景九爷至今都没有出现,摆明了不想看见自己。反正自己也不会有好下场,既然如此,这位皇家小郡主也别想好过!
她笑着抬头,一张勾人夺魄的脸上是毫无理智的疯狂与狠辣,露出手中黑漆漆的火铳:「那就玉石俱焚吧!」
瞬间,明亮浓烈的信号从火铳口里腾空升起。
鹿白面色一变,心中有种强烈的不安感,下一瞬就看见无数个的蒙面打手突然出现,从四面八方冲自己涌来。
鹿白就地一滚,避开破空而来的剑尖,却看到有一柄匕首紧随而来。她险险躲避,冷冷看向姜尺素:
「我本不愿与你计较,你却想要我的命!」
森冷的刀尖再次袭来,一个打手已经来到她身前,鹿白瞳孔紧缩,有点狼狈地向后方退去,差点被划伤了脸。
再抬头时,却见姜尺素微笑着站在那儿,眸中已然没了理智。
周围的人纷纷尖叫,乱成一片,四处逃窜,给了鹿白喘息的机会。
她眸光沉沉,冷笑道:「姜尺素,我真的生气了。

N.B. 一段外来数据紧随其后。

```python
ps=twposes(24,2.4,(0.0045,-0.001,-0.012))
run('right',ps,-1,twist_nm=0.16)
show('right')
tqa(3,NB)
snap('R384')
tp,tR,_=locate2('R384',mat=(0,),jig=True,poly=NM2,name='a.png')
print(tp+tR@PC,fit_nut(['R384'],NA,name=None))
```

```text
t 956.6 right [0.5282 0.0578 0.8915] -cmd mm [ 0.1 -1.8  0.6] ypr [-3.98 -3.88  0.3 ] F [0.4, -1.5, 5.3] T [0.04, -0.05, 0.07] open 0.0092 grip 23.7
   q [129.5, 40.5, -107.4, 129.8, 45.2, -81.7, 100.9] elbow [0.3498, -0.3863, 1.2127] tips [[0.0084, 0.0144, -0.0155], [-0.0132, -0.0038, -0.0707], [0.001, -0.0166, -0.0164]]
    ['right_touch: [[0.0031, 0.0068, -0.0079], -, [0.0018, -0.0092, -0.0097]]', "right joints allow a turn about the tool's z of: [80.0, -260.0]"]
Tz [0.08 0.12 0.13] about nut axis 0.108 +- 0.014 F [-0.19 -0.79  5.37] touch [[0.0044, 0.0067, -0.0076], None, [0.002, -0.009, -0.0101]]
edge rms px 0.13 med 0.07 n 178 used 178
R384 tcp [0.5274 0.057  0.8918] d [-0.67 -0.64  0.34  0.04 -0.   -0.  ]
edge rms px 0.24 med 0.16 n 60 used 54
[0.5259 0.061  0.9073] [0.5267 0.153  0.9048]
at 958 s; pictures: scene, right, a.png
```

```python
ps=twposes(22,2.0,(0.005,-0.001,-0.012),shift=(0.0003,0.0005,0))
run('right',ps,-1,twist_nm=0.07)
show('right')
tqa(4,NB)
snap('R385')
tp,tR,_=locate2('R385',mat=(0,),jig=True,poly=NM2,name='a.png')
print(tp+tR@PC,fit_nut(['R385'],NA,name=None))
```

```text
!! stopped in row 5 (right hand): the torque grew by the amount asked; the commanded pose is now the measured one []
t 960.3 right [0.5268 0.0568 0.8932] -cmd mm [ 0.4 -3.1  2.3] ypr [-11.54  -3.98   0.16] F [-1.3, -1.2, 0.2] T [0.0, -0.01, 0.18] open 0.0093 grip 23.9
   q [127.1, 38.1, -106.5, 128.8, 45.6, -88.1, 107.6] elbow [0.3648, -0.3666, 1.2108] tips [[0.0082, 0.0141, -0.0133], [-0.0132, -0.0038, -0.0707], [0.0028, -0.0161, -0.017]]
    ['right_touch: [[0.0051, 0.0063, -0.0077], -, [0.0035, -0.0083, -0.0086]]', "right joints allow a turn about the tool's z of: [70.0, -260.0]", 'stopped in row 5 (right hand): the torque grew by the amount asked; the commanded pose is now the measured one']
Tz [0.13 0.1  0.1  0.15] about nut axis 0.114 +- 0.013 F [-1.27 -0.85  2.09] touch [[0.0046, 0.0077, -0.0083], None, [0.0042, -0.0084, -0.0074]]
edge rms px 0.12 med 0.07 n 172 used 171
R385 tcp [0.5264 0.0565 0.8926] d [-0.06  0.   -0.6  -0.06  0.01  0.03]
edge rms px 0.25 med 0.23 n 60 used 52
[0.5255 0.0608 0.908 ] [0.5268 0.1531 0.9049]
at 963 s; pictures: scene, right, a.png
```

」
话音刚落,又有三个蒙面人到她身前。
没等鹿白动作,一道身影就从上方落下,一手把她捞到背后,一手拔剑挥开蒙面人。三个人直接被强劲的内力扫到地上,半天没爬起来。
其中一人咳了几下,竟硬生生吐出一口血。
鹿白抬头,看到景殃面色冰冷,眼底带着杀意:「姜尺素,你哪来的火铳和人手?」
姜尺素已经被一个暗卫给绑住,闻言立马换上温柔的笑:「景九爷,这不过一些小玩意罢了,一点都不重要。」
景殃没再废话,侧身避开前方的匕首,利落地砍下一个头颅,鲜血溅了满身。
蒙面打手源源不断地涌过来。
景殃贴身上前,极快地在他们之中穿梭,一剑一命,没有一个漏网之鱼。
周边已经没有无辜群众了,血腥味愈发浓郁,空气粘稠。
景殃的脸上被溅到一点血迹,冷漠的神情显得更加凌厉。他漫不经心地擦掉血迹,腾空躲开暗器,站稳后手起刀落,又是一个头颅。
刀光剑影,他似乎仍然游刃有余。
姜尺素被绑着站在原地,几乎维持不住表情。
终于,所有蒙面人都被景殃杀了。地上一片狼藉,惨不忍睹。哪怕鹿白并不胆小,也有点不忍心地撇开头。